Gli appuntamenti, ospitati nel tempio di via Ivrea, hanno offerto momenti di profondo valore storico e spirituale. L’evento centrale si è svolto sabato 7 marzo con la conferenza “I valdesi nel Chivassese: dal 1875 ai giorni nostri. Dall’Evangelo della libertà ai diritti umani”. Ad aprire i lavori è stata la pastora Joylin Galapon, che ha accolto i presenti introducendo il senso profondo di questo anniversario.

Chivasso celebra la storia valdese 

A guidare il pubblico in un percorso nella storia della presenza valdese nel Chivassese sono stati Gino Lusso, già docente di Geografia politica, e Daniele Garrone, presidente della Federazione delle Chiese Evangeliche in Italia e del Centro Culturale Protestante di Torino. Nel loro intervento hanno ricostruito le diverse fasi attraversate dalla comunità valdese, ricordando come a periodi di persecuzione e discriminazione sia seguita, nel tempo, una progressiva accettazione all’interno della società. 

Uno sguardo al presente è arrivato con l’intervento della moderatrice della Tavola Valdese, Alessandra Trotta, che ha proposto una riflessione sulla Chiesa valdese di oggi e sulle sfide che la attendono.

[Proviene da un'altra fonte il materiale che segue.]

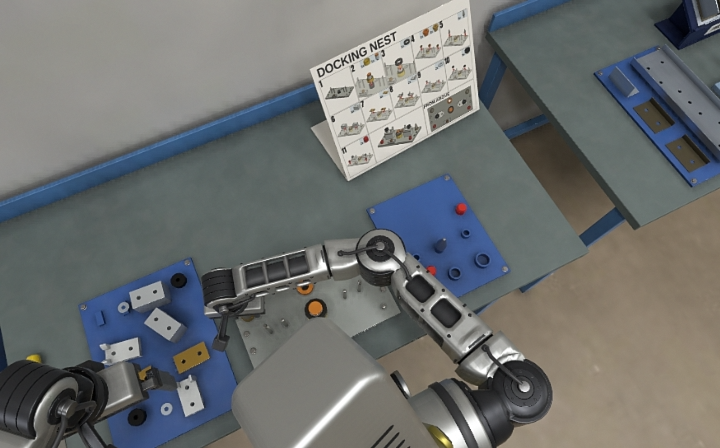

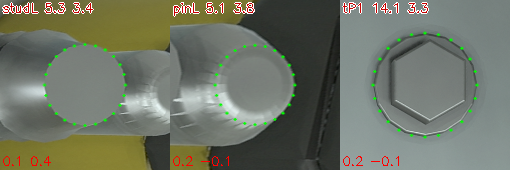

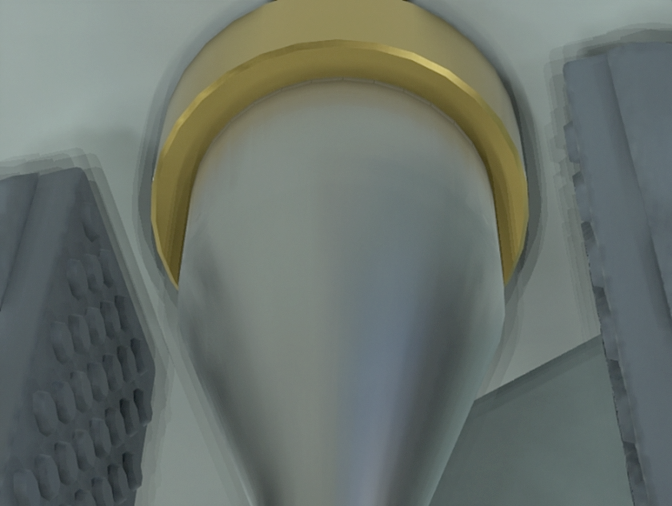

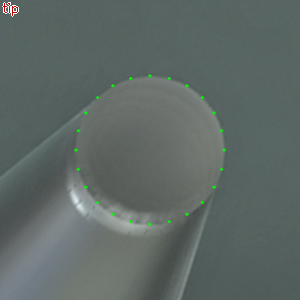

Nel suo intervento ha sottolineato anche il ruolo delle donne nella comunità valdese, richiamando lo slogan “Pane e libertà”, utilizzato da molte donne del Medio Oriente come simbolo di dignità, diritti e autodeterminazione. 

L’incontro si è concluso con il saluto del vicesindaco Claudio Centin, intervenuto a nome del Consiglio comunale di Chivasso, che ha espresso la vicinanza delle istituzioni alla comunità valdese e il valore della sua presenza nella storia del territorio. Tra i presenti anche la consigliera regionale Gianna Pentenero. 

Le celebrazioni proseguono domenica 8 marzo con il culto di ringraziamento e la celebrazione della Santa Cena, guidati dalla pastora Joylin Galapon insieme alla moderatora Alessandra Trotta. A seguire si terrà il concerto del Riforma Brass Ensemble, accompagnato dai maestri Franco Chiarini e Antonio Iannarone, prima del momento conviviale che concluderà la giornata. 

L’anniversario offre così l’occasione per ripercorrere una storia fatta di difficoltà, conquiste e libertà difese nel tempo. Dal primo tempio costruito a Torrazza Piemonte alla comunità che oggi continua a riunirsi a Chivasso, la presenza valdese nel territorio resta una testimonianza significativa di un cammino che intreccia fede, diritti e memoria.